Korean Mathematical Olympiad Final Round

Let $M$ be the midpoint of the side $BC$. First, we want to show that $M$ is on the circumcircle of the triangle $DPQ$. For the intersection point $X$ of $PQ$ and $BC$, Menelaus theorem guarantees $$\frac{BX}{XC}=\frac{CE}{EA}=\frac{AF}{FB}=1.$$ Since $AF=AE$, $BD=BF$, $CD=CE$ and $BX\cdot CD=XC\cdot BD$, from which we get $2XB\cdot XC=(XB+XC)\cdot XD$ by replacing $BD$ and $CD$ with $XD-XB$ and $XC-XD$, respectively. It follows that $XB\cdot XC=XM\cdot XD$, as $\frac{XB+XC}{2}=XM$. Hence the point $M$ lies on the circumcircle of the triangle $DPQ$.

Let $O^{\prime }$ be the midpoint of the line segment $O_1{O}_2$. It suffices to show that $O^{\prime }$ is the circumcenter of the triangle $DPQ$. first, we will consider the case where $AB\ne AC$. In this case, we will prove it by showing that $O^{\prime }$ is on both the perpendicular bisector of $PQ$ and the perpendicular bisector of $DM$. In fact, since $AI$ is perpendicular to both $PQ$ and $O_1{O}_2$, $PQ$ and $O_1{O}_2$ are parallel to each other. It follows that $O^{\prime }$ is on the perpendicular bisector of $PQ$. Let $I_A,I_B$ and $I_C$ be the centers of excircles each of which is tangent to $BC$, $AC$ and $AB$, respectively. It is easy to see that the circumcircle of the triangle $ABC$ is the same as the nine point circle of the triangle $I_A{I}_B{I}_C$. Thus, if we let $O_3$ be the circumcenter of the triangle $IBC$ and let $S$ be the intersection point of $O{O}_3$ and $I_B{I}_C$, the point $S$ is the midpoint of the line segment $I_B{I}_C$. Note that the dilatation with center $I$ and ratio 2 sends the triangle $O_1{O}_2{O}_3$ to the triangle $I_C{I}_B{I}_A$, which implies that $O^{\prime }$ is the midpoint of the line segment $IS$. Therefore we can conclude that $O^{\prime }$ is on the perpendicular bisector of $DM$, as both $ID$ and $SM$ are perpendicular to $BC$.

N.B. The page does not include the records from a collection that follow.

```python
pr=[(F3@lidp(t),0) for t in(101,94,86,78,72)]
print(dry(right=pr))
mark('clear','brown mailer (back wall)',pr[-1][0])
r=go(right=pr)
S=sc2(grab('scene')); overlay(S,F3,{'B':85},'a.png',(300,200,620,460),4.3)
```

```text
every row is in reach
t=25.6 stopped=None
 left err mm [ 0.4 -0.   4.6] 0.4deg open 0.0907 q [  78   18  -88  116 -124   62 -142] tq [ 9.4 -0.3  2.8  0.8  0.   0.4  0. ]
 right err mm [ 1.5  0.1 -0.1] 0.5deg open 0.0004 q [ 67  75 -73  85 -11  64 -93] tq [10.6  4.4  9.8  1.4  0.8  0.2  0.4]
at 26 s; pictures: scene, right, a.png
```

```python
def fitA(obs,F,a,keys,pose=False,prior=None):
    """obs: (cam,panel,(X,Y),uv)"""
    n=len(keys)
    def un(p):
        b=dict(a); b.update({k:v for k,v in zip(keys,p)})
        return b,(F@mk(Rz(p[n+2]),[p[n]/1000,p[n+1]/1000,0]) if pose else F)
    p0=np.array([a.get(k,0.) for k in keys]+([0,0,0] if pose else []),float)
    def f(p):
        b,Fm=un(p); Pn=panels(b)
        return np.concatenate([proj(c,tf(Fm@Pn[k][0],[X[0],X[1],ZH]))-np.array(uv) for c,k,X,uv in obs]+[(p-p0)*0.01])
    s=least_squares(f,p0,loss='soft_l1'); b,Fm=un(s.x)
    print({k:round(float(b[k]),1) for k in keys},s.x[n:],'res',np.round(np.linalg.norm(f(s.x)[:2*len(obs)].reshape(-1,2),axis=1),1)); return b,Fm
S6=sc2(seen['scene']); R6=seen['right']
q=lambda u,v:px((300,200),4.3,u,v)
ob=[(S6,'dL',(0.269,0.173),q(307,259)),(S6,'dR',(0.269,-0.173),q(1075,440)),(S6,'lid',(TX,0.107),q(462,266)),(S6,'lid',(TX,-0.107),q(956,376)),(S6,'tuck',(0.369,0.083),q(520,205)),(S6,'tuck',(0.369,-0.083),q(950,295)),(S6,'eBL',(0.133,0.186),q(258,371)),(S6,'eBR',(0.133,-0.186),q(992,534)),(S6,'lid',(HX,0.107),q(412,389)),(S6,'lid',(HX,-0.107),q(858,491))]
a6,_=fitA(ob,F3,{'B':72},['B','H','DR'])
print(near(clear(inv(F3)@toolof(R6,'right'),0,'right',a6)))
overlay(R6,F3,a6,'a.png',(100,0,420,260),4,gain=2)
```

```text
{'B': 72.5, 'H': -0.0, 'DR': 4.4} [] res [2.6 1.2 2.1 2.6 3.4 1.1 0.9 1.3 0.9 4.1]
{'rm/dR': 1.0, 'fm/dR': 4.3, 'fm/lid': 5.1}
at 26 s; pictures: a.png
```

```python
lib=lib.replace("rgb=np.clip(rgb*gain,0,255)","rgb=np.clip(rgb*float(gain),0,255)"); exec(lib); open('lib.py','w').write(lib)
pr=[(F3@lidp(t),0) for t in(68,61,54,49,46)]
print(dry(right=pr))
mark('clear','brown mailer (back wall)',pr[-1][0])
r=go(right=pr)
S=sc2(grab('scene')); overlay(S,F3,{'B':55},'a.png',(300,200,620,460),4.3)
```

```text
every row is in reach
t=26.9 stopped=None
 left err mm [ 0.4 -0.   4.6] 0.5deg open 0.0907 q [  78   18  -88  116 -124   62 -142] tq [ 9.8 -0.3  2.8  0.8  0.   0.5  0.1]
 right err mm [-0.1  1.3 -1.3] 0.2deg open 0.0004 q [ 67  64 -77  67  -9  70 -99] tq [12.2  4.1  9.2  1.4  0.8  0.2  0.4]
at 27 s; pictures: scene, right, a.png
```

Next, we will consider the case where $AB=AC$. Note that $O^{\prime }$ is the midpoint of $AI$ in this case. Since $\angle AEI=90^{\circ }=\angle AFI$, the points $A,F,I,E$ are on the circle with the center $O^{\prime }$. Let $R$ be the radius of this circle. Then $O^{\prime }{D}^2-R^2=DI\cdot DA=D{A}^2-AI\cdot DA$ holds. The points $B,D,I,F$ being concyclic, we can see $AI\cdot DA=AF\cdot AB$. Since $D{A}^2=A{B}^2-B{D}^2$, $$O^{\prime }{D}^2-R^2=(A{B}^2-B{D}^2)-AF\cdot AB=A{B}^2-B{F}^2-AF\cdot AB=BF\cdot AF.$$ Similarly, we can get $O^{\prime }{P}^2-R^2=PE\cdot PF$. But $BF\cdot AF=QF\cdot PF=PE\cdot PF$, so $$O^{\prime }{D}^2-R^2=O^{\prime }{P}^2-R^2.$$ It easily follows that $O^{\prime }D=O^{\prime }P$. In a similar manner, we can show $O^{\prime }D=O^{\prime }Q$. Since $O^{\prime }P=O^{\prime }D=O^{\prime }Q$, $O^{\prime }$ is the circumcenter of the triangle $DPQ$.